Benchmarking Collaborative Learning Methods Cost-Effectiveness for Prostate Segmentation
Lucia Innocenti, Michela Antonelli, Francesco Cremonesi, Kenaan, Sarhan, Alejandro Granados, Vicky Goh, Sebastien Ourselin, Marco Lorenzi

TL;DR
This study compares federated learning and consensus-based methods for prostate MRI segmentation, showing that consensus methods can be as effective or better and more cost-efficient, offering a promising alternative for collaborative medical imaging tasks.
Contribution
First to evaluate consensus-based methods like label fusion in collaborative learning for medical image segmentation, demonstrating their effectiveness and cost-efficiency compared to federated learning.
Findings
Consensus methods match or outperform federated learning in accuracy.
Consensus approaches are highly cost-effective.
Consensus can be a viable alternative for collaborative medical imaging.
Abstract
Healthcare data is often split into medium/small-sized collections across multiple hospitals and access to it is encumbered by privacy regulations.
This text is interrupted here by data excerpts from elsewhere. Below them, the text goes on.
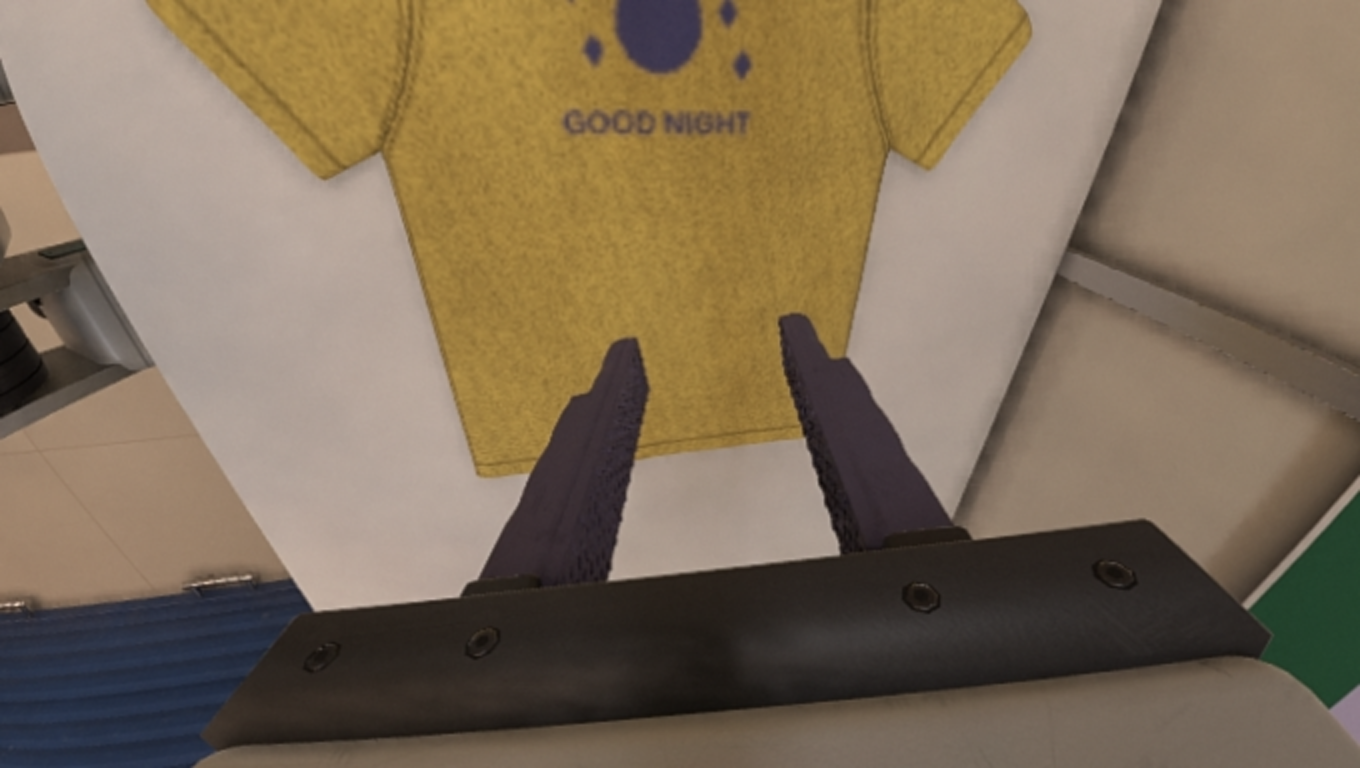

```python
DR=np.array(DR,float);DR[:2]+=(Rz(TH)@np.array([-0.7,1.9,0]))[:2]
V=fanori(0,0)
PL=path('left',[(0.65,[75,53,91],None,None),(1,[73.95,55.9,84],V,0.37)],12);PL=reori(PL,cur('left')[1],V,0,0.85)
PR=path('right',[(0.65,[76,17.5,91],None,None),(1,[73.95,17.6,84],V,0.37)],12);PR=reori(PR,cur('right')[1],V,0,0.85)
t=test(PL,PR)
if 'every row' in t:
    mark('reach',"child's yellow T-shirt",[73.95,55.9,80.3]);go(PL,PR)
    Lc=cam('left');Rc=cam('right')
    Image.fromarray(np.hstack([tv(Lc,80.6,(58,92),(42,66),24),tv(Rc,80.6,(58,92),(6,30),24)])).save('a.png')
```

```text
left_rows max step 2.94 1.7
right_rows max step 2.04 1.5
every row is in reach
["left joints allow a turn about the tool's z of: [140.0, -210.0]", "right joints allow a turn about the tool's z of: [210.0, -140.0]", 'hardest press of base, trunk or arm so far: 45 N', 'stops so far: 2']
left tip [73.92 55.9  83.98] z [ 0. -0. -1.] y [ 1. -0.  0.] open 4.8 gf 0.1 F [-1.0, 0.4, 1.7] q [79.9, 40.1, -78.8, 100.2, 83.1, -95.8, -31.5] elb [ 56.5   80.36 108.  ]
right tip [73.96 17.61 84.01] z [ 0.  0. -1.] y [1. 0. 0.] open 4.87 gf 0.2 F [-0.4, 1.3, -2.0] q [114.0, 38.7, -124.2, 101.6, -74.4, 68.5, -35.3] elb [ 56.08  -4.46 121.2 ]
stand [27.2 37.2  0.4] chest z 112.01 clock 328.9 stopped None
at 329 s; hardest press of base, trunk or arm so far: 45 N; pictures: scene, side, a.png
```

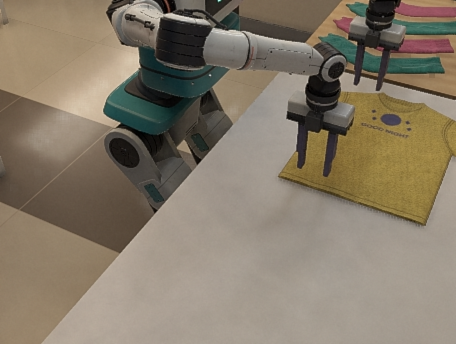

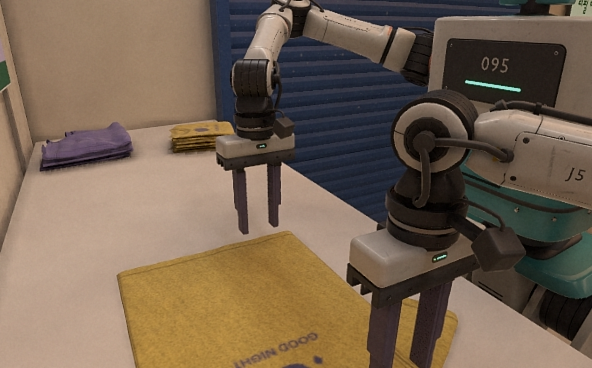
This brings difficulties to use them for the development of machine learning and deep learning models, which are known to be data-hungry. One way to overcome this limitation is to use collaborative learning (CL) methods, which allow hospitals to work collaboratively to solve a task, without the need to explicitly share local data. In this paper, we address a prostate segmentation problem from MRI in a collaborative scenario by comparing two different approaches: federated learning (FL) and consensus-based methods (CBM). To the best of our knowledge, this is the first work in which CBM, such as label fusion techniques, are used to solve a problem of collaborative learning. In this setting, CBM combine predictions from locally trained…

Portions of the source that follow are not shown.